百年の家のロベルト・インノチェンティが絵を描いた作品なので読んでみました。
表紙のおよそ写真としか見えない絵は、彼にしか描けないと思えるもの。
このモノクロの一見してナチスドイツ軍と分かる絵に、ピンク色が施してあるのは、それが、象徴するものであることが読後に分かりました。
百年の家とは、また違った意味合いで、心を揺さぶられる作品でした。
この作品は、実話です。
著者が、1995年にドイツのローテンブルク市で、出会った女性、それがエリカです。
そのエリカの語った生い立ちを絵本にしたものなのです。
ユダヤ人強制収容所行きの列車に、ユダヤ人が乗り込むシーンから始まりますが、エリカは何処にいるのか分かりません。

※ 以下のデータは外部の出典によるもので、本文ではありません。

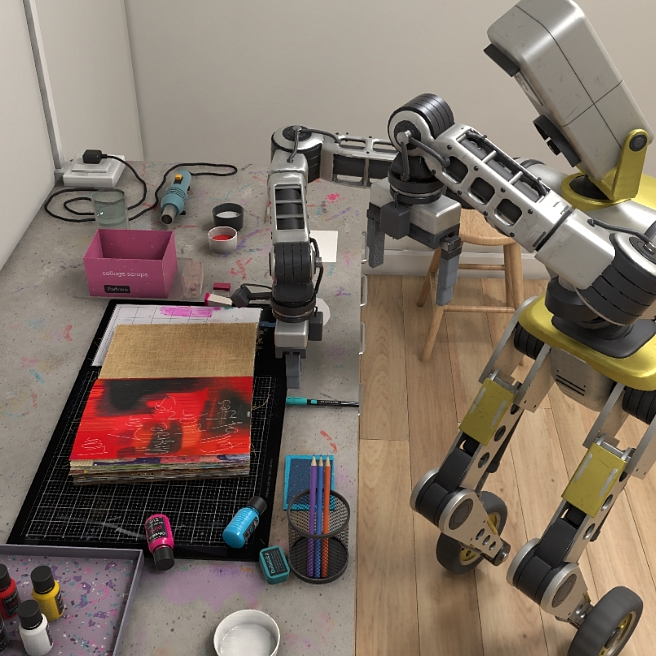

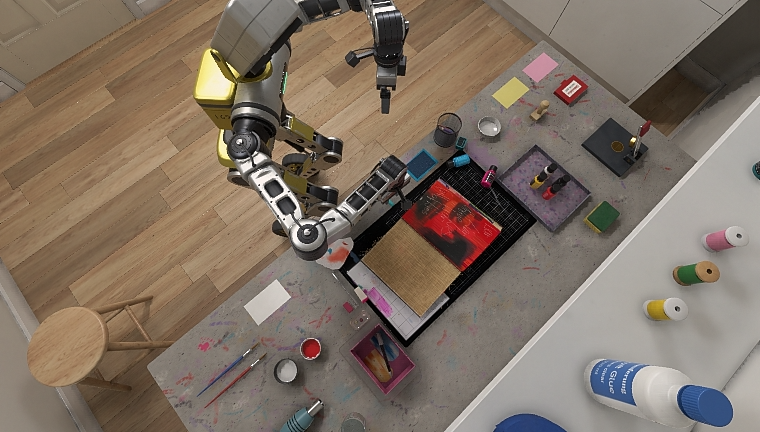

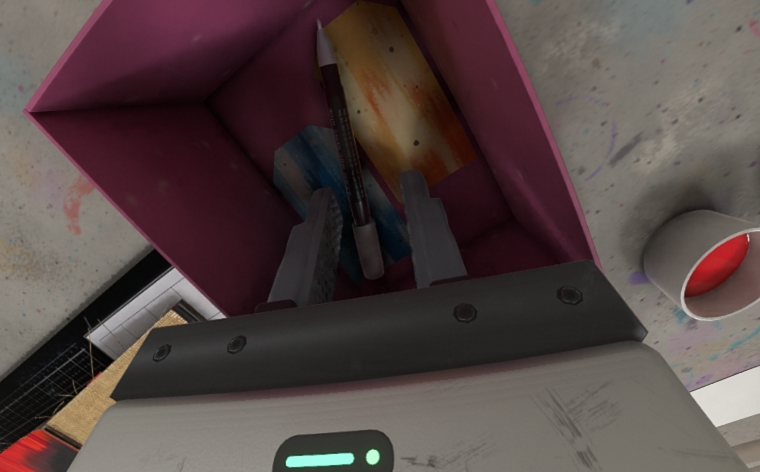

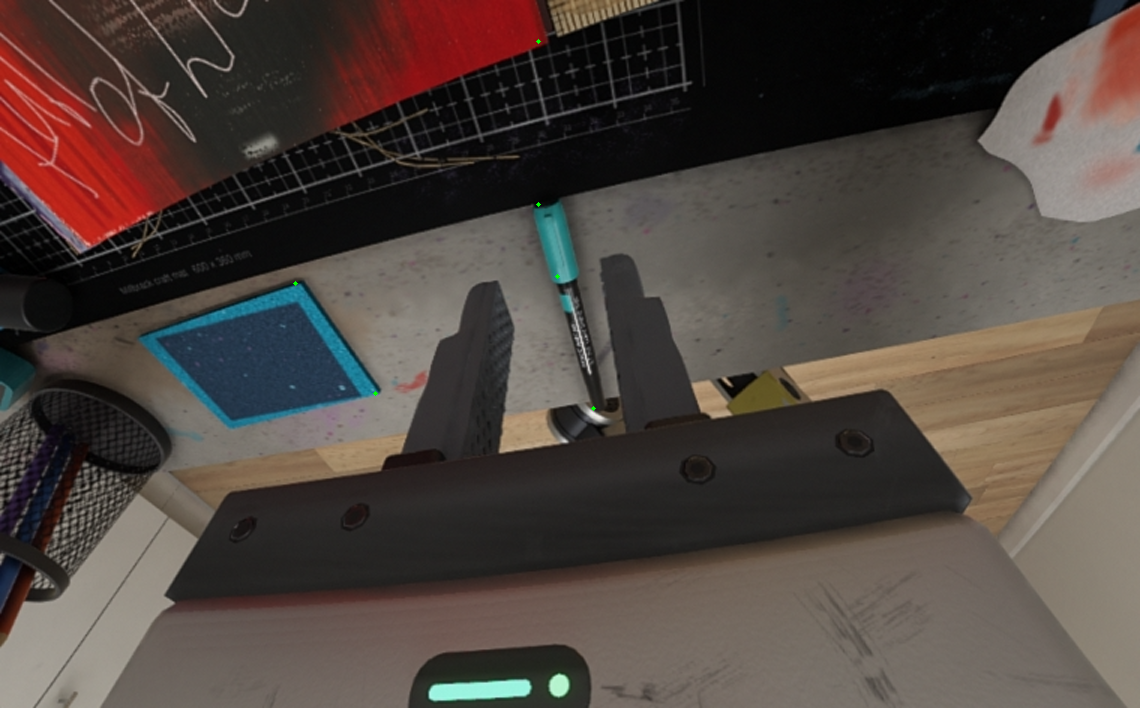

その列車は貨車で、兵士の側に乳母車があるので、もうエリカは貨車の中にいるということなのでしょう。
エリカが確実に描かれてるのが分かるのは、その貨車の天井近くの窓から外に投げ出される瞬間です。
お母さんが、エリカを走っている貨車から外に放り投げたのです。
その時、エリカを包んでいた毛布の色がピンク色。
そのまま、貨車に乗っていれば、死しかない。
本当に僅かな生き残る可能性を信じて、この行為に託した想いを想像すると、胸をかきむしられそうな気持ちになります。
母の子を想う気持ちを、極限まで昇華した凄みに圧倒されました。
『お母さまは、じぶんは「死」にむかいながら、わたしを「生」にむかってなげたのです。』
と言う一文が、この絵本の全てです。
戦争の悲惨さ以上に、母の愛、生の意味といった根源の問題について読み手に訴えてくる絵本です。
著者がエリカと出合ったこと、それこそが奇跡だと言えるのではないでしょうか?
もっと、多くの人に読んで欲しい一冊です。